Opinions/Hypotheses are short articles (with a maximum of 2,500 words and no more than 25 references) that present original and well-developed insights without complete supporting data. Although microbiology and allied fields are primarily experimental sciences, this article type places equal importance on new thought that is formulated in a manner that summarizes a problem, provides a new synthesis, and/or is suitable for subsequent experimental testing.

In this category, the journal provides a highly visible venue for the publication of ideas that have the potential to move fields and to challenge the status quo.

Authors should provide an abstract of 150 words or fewer. The body of an Opinion/Hypothesis article may have section headings and/or paragraph lead-ins.

Commentaries

Commentaries are short articles (with a maximum of 1,000 words) that discuss issues of particular significance to the field of microbial sciences.

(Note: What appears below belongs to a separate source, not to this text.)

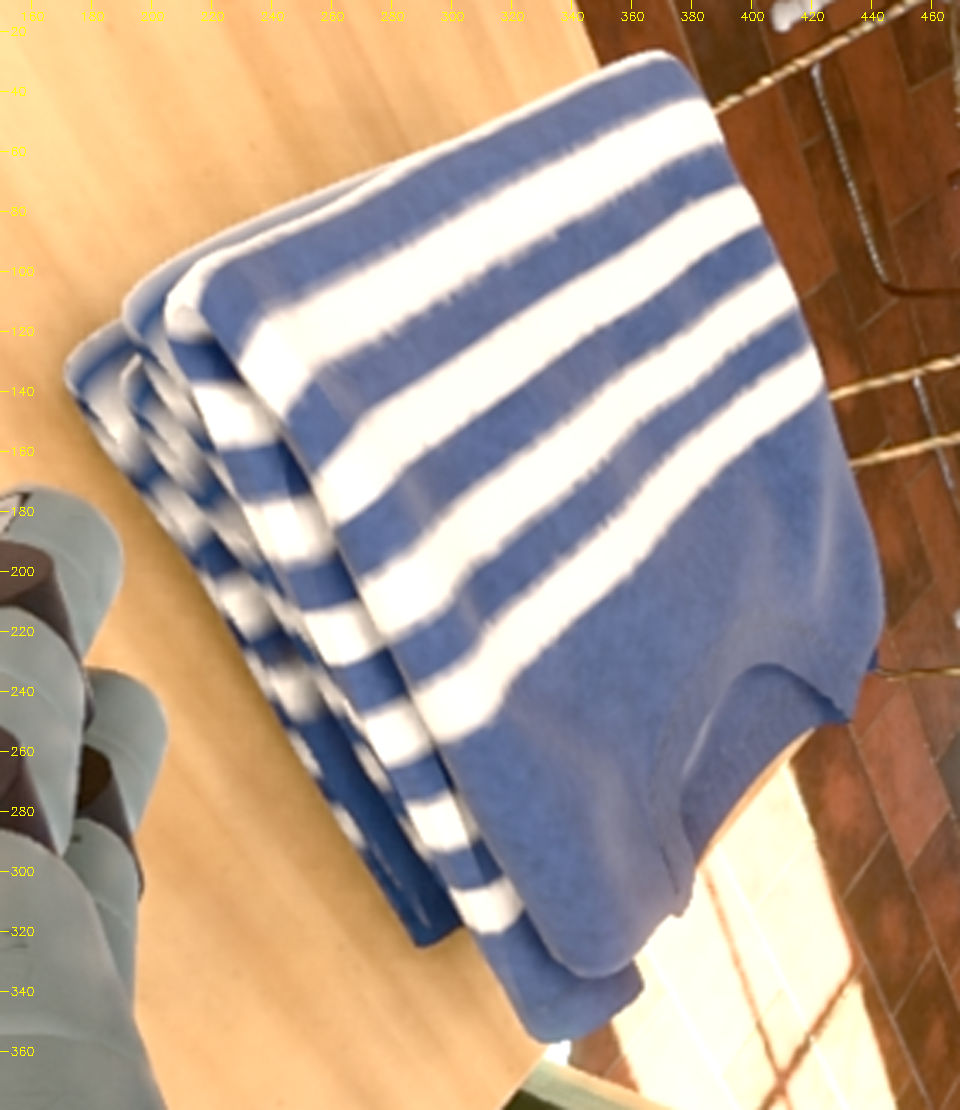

Commentaries may discuss papers of special interest published in mBio or other timely information or comment. Commentaries may be solicited by editors or unsolicited submissions.

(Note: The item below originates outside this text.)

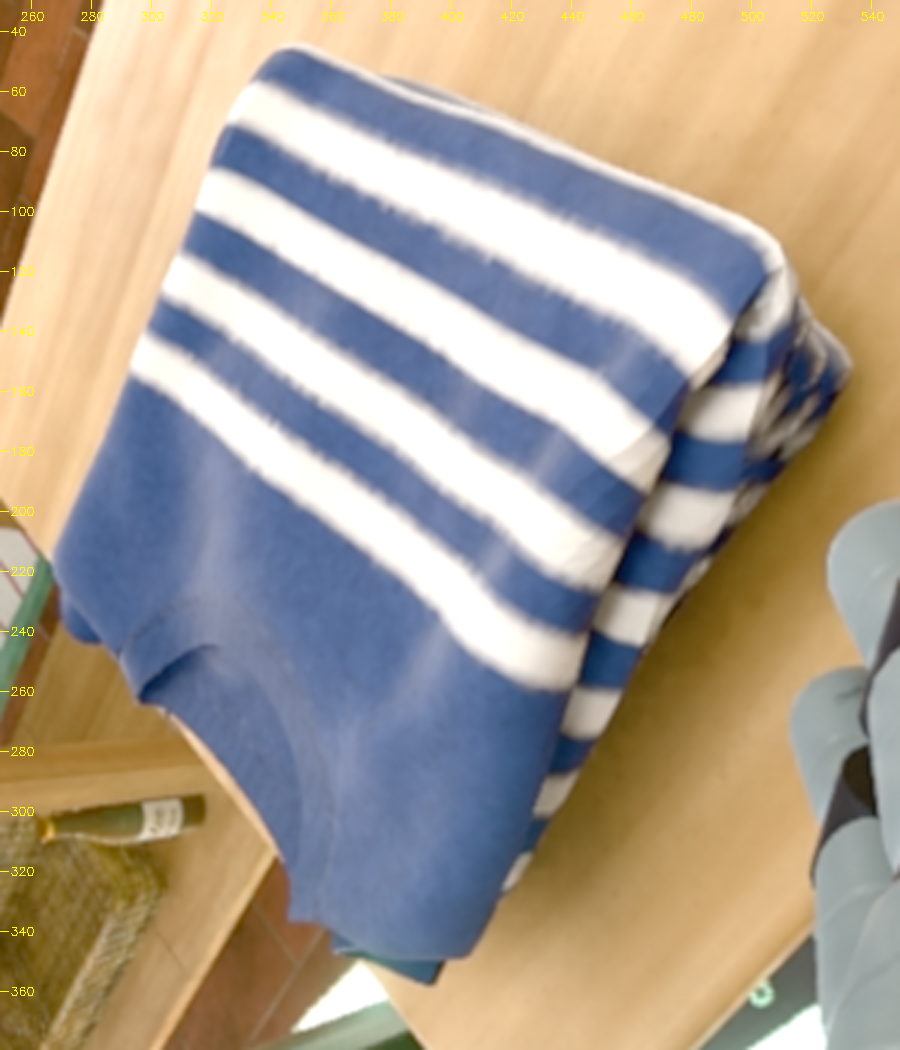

Authors should provide an abstract of 150 words or fewer. The body of a Commentary may have section headings and/or paragraph lead-ins.

Perspectives

Perspectives are brief reviews (limited to 2,000 words) that offer a succinct overview of a specific topic, with an emphasis on opinion and synthesis.

Authors should provide an abstract of 150 words or fewer. The body of a Perspective may have section headings and/or paragraph lead-ins.

Editorials

Editorials communicated by members of the mBio Board of Editors address issues of science, politics, or policy.

Editorials should include an abstract of 150 words or fewer.

Letters to the Editor

Letters to the Editor are intended for comments on articles published in the journal and must cite published references to support the writer’s argument.

Letters may be no more than 500 words long and must be typed double-spaced. All Letters to the Editor must be submitted electronically. The cover letter should refer to the article in question by its title and the last name of the first author. In addition, the volume and issue and/or DOI should be indicated. Letters to the Editor do not have abstracts. The Letter must have a distinct title, which must appear on the manuscript and on the submission form. Figures and tables should be kept to a minimum.

The Letter will be sent to the editor who handled the article in question. If the editor believes that publication is warranted, he/she will solicit a reply from the corresponding author of the article and make a recommendation to the editor in chief. Final approval for publication rests with the editor in chief.

Please note that some indexing/abstracting services do not include Letters to the Editor in their databases.